Form for a leave of absence on a desktop.

In this podcast, Heather Ptasznik (shareholder, Detroit (Metro)) breaks down the challenges of managing intermittent Family and Medical Leave Act (FMLA) leave, from spotting red flags of potential abuse to maintaining consistency and morale. Heather shares practical tools for employers—clear call-out policies, certifications and recertifications, second opinions, lawful surveillance, and manager training—to keep programs compliant, fair, and defensible.

Transcript

Announcer: Welcome to the Ogletree Deakins podcast, where we provide listeners with brief discussions about important workplace legal issues. Our podcasts are for informational purposes only and should not be construed as legal advice. You can subscribe through your favorite podcast service. Please consider rating this podcast so we can get your feedback and improve our programs. Please enjoy the podcast.

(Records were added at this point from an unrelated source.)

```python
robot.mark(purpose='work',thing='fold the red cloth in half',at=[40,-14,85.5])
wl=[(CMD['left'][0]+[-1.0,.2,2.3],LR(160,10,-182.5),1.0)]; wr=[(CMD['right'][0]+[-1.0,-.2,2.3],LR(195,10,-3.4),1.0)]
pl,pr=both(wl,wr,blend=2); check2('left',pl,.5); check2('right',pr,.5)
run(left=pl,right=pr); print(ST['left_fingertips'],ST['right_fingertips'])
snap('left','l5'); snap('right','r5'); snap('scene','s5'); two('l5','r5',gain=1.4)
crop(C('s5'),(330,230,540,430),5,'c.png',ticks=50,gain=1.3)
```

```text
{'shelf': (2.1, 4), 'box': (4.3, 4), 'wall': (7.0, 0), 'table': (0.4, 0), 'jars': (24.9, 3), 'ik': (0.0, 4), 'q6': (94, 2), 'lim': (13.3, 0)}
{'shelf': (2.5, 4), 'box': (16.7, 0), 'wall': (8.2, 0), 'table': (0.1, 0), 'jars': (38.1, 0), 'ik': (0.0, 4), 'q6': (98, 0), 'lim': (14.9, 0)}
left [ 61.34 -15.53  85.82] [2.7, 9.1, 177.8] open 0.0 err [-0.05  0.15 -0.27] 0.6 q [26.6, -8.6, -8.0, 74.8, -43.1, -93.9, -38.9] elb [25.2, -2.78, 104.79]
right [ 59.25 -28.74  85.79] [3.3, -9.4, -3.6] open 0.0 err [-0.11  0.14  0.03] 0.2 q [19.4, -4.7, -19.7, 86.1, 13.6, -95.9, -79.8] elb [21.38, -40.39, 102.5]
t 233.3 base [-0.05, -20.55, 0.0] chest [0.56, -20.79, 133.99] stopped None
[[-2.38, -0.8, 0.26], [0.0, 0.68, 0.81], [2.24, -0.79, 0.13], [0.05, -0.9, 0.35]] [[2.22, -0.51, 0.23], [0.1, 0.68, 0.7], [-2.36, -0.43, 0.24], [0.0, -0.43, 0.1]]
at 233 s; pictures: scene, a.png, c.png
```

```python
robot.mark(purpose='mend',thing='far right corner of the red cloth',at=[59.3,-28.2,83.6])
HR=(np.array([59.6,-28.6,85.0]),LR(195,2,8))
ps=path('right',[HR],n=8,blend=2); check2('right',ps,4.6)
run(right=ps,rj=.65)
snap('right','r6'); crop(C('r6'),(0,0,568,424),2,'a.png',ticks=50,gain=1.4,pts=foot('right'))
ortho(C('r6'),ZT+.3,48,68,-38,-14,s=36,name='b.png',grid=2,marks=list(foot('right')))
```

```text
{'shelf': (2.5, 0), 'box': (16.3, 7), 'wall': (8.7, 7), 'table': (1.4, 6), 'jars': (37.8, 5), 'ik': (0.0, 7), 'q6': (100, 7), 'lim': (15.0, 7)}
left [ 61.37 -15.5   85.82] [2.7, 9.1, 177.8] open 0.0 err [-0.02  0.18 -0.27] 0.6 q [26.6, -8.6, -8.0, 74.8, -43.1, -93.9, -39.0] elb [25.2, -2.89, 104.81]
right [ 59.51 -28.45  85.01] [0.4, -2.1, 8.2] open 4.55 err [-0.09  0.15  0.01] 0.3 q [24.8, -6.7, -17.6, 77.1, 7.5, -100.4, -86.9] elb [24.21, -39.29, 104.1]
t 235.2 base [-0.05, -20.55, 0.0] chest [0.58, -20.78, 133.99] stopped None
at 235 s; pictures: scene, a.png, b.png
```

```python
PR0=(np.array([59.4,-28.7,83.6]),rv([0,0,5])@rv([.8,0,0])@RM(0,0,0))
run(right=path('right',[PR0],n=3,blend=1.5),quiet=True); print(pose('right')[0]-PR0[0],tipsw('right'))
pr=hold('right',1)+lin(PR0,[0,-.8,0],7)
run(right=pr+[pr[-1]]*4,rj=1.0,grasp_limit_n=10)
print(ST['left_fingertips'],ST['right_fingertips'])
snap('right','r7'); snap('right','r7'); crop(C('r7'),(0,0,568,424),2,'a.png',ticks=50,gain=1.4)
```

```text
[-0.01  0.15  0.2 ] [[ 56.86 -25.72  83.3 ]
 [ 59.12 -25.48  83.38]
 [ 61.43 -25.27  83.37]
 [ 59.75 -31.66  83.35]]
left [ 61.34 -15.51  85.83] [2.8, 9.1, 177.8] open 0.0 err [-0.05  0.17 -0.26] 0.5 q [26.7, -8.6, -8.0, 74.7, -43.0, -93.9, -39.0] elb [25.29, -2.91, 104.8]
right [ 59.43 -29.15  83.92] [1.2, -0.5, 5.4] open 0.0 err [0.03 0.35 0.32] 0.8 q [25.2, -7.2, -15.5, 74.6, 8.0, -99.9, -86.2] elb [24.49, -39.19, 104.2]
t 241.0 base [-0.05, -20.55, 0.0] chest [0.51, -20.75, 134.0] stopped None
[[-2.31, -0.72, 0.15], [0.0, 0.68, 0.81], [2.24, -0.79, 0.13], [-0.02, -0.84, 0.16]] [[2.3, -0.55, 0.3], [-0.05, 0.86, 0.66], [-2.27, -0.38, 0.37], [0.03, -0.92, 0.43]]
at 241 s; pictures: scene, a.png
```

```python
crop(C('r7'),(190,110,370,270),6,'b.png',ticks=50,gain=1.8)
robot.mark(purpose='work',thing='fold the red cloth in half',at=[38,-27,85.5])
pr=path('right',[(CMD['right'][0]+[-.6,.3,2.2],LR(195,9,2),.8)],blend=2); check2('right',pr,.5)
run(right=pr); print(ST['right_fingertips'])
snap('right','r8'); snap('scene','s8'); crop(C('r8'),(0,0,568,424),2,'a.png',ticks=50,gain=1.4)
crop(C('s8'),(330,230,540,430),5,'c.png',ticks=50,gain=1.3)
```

Heather Ptasznik: Hello everyone, and welcome to today’s episode. I am Heather Ptasznik, a shareholder with Ogletree Deakins in the Detroit metro area, Michigan. I focus my practice on employment law, and I spend much of my day working with employers through their human resources teams and in-house counsel on the practical day-to-day issues that arise under the Family and Medical Leave Act. One of the biggest challenges I have seen employers face is handling intermittent FMLA leave and more specifically, how to recognize and address potential abuse. Now, don’t get me wrong, the FMLA is an incredibly important protection for employees who need time off for serious health conditions or to care for loved ones, but the reality is some employees take advantage of it, and when that happens, it’s not only disruptive to business operations, but it can hurt morale among co-workers who are playing by the rules.
Today, we are going to talk about some of the key rules, talk about the red flags for abuse, and explore some tools that employers can use. By the end of this episode, I hope that you will walk away with some strategies to keep your policy strong, consistent, and legally defensible. So, let’s just start with the FMLA basics. The FMLA provides eligible employees up to 12 weeks of unpaid leave in a 12-month period. That leave can be used continuously, for example, when someone is out for surgery and recovery, or the 12 weeks can also be used intermittently, which means smaller blocks of time taken for the same medical reason. Eligibility also requires two things, that the employee be employed at least 12 months with the company, and at least 1,250 hours were worked in the prior 12-month period. What’s really important here is the definition of intermittent or reduced schedule leave.
Intermittent leave allows employees to take time off in separate blocks for a single qualifying condition. This is usually a few hours or maybe a full day at a time, not always consecutive. Reduced leave or reduced schedule leave allows employees to work fewer hours per day or week. This might be where someone is returning after surgery and can only work three hours a day instead of an eight-hour workday. Or maybe someone is undergoing chemotherapy and works three days a week instead of five days a week due to fatigue, or maybe where a parent works a shorter workday so that they can take their child to regular physical therapy appointments. Both intermittent and reduced schedule leave can be taken when caring for yourself or a close family member, as well as for service member leave under the FMLA. But as you probably guessed, this flexibility is also what makes intermittent leave the most difficult to manage.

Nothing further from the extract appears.